Vehicle Bill of Sale: Everything You Need to Know
- by: Patrick Peterson
- May 19, 2020
A bill of sale is a document that memorializes the transfer of a valuable piece of property from one person to another. This document may be required under certain circumstances, and under others, it can be a good idea to create one for record-keeping purposes.
Bills of sale are most often created to record the transfer of title of a vehicle because in the past that was all that was required. Now, vehicles have titles that are official documents held by the owner, making a bill of sale unnecessary in about half of the U.S. states.
How to Write a Bill of Sale For a Car
Whether hand-written or typed, an official form downloaded from a state website or a do-it-yourself version should have the following basic information:
- Buyer’s name and address,
- Seller’s name and address,
- A complete and detailed description of the item sold,
- Sale price, and
- Signatures of the buyer(s) and the seller(s).

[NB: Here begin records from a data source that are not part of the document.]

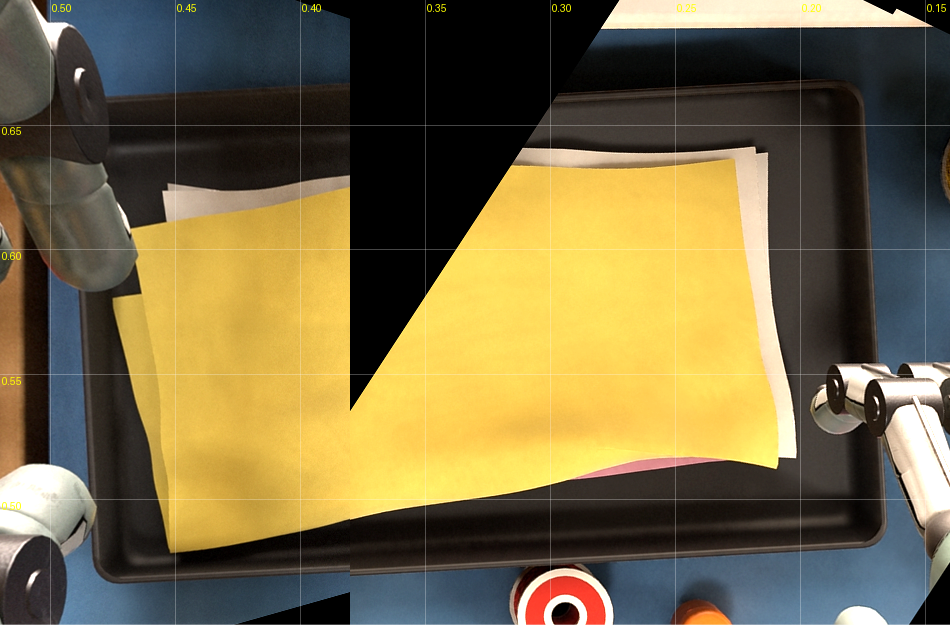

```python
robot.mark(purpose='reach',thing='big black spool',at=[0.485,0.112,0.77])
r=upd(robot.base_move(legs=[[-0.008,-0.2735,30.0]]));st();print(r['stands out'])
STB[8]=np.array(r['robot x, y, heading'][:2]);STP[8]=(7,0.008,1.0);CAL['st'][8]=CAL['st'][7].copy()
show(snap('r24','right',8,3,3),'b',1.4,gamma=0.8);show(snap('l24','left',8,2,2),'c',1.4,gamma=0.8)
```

If the bill of sale is for a motor vehicle:
- Check to see if it’s a requirement in your state;
- Make sure that details on the bill of sale match details on the vehicle title;
- State whether there is any warranty for the condition or use of the vehicle (if not, the phrase “as is” should be included);
- Include the vehicle VIN number on the bill of sale;
- Always include the vehicle odometer reading (number of miles), and
- Find out if your state requires the form to be notarized.
States that require a bill of sale to accompany the transfer of vehicle ownership include Alabama, Arkansas, Colorado, Connecticut, Hawaii, Idaho, Maine, Nebraska, New York, Ohio, Rhode Island, South Dakota, Vermont, Washington, Wyoming, and West Virginia. Because a bill of sale is a requirement in these states, each will have its own template that can be copied or downloaded from the Department of Motor Vehicles website. Use that version rather than creating your own as a home-made bill of sale might not include all of the necessary information (or the format may not be accepted) and may be rejected.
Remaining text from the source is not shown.